O zaman sorulması gereken soru belki de şudur: İrtibat Kişisi'nin bildirilmesi veri sorumluları için bir avantaj ise, Türkiye'de yerleşik tüzel kişi veri sorumlusu temsilcisi bu avantajdan hangi gerekçe ile yararlandırılmamaktadır? Sorunun diğer şekli ise eğer bu bir dezavantaj ise Türkiye'de yerleşik tüzel kişi veri sorumlularına bu cezanın sebebi nedir?
Sonuç
Kurum'un İrtibat Kişisi düzenlemesi yukarıda da açıkladığımız üzere bir çok açıdan çelişkilerle doludur. Kanun'da olmaması Kurum'un İrtibat Kişisi düzenlemesinin hukuka uygunluğunu da şüpheli hale getirmektedir. Türkiye yönetmelik düzenleme yetkisini aşan kurumların sık rastlandığı bir ülkedir. Bu yetki aşımları zaman zaman yargıdan dönmekte bazen de yargı denetime götürülmemesinden ya da hatalı kararlar sonucu uygulanmaya devam etmektedir.
Veri Sorumluları Sicili Hakkında Yönetmelik'in metnindeki çelişkilerin de düzeltilebilmesi için iki yöntem var. Dava yoluyla Danıştay'ın yargı denetimine tabi tutulması uzun ve zor bir yoldur. Daha kolay olan Kişisel Verileri Koruma Kurumu'nun yanlıştan dönmesidir. Hazırlık aşamalarında da dile getirdiğimiz uyarılar dikkate alınmamıştı. Umarım bu sefer bu kadar açıklamanın sonuncunda yanlışın farkına varılır.

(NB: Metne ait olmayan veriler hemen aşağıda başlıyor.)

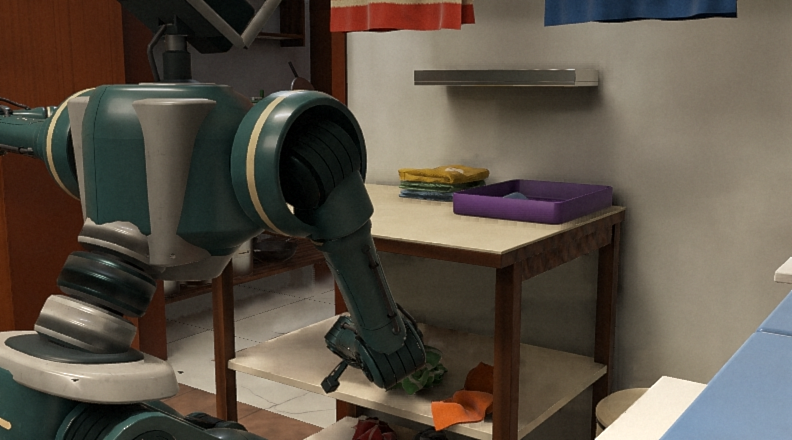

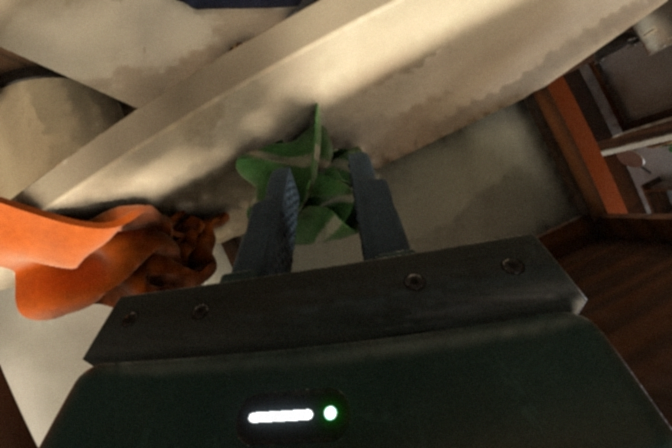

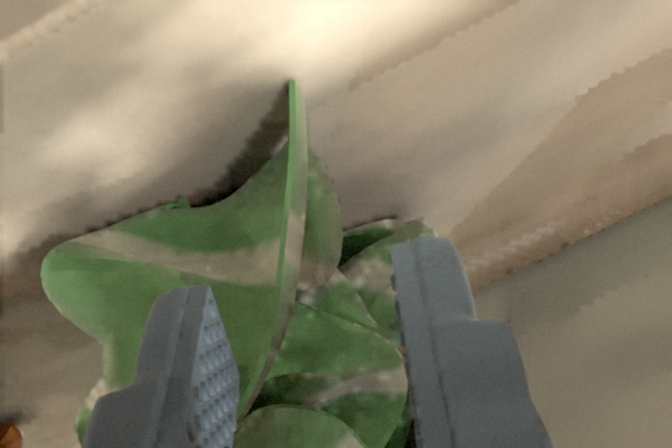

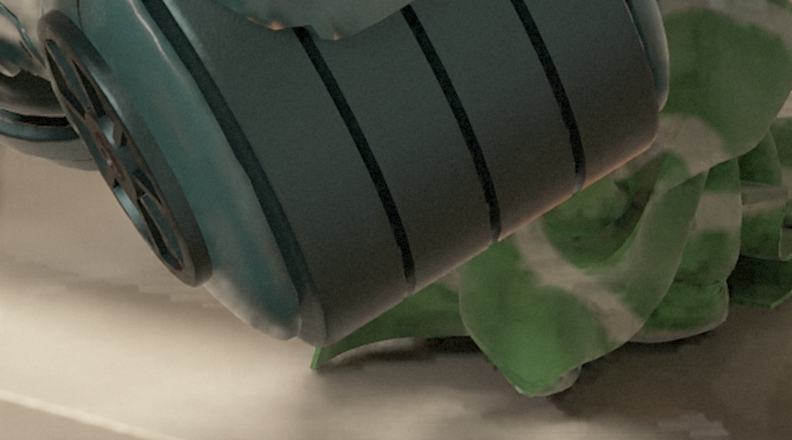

Bir başka sorun da kişisel verilerin korunması sürecinde bu işten para kazanmaya çalışan hukukçular. Onlara düşen tek görev müvekkillerinin mevcut mevzuata uygun çalışmalar yapmalarını sağlamak olmamalıdır. Yönetmeliklerin iptal edilebilecek maddeleri konusunda müvekkillerini bilgilendirmeleri gerekirse müvekkillerin haklarını dava açarak korumayı tercih etmeleri gerekir. Bu süreçte çok para kazanan ve kazanmaya devam edenler yazdıkları ve paylaştıkları yazılarında Kurumla ilişkilerinden dolayı Kurum'u övmekten ve "Ne de güzel yapmışsınız" demekten başka bir şey söylememektedirler. Yönetmeliklerin en önemli maddeleri iptal edildiğinde müvekkillerine karşı ne diyeceklerini şimdiden düşünmelerinde fayda var.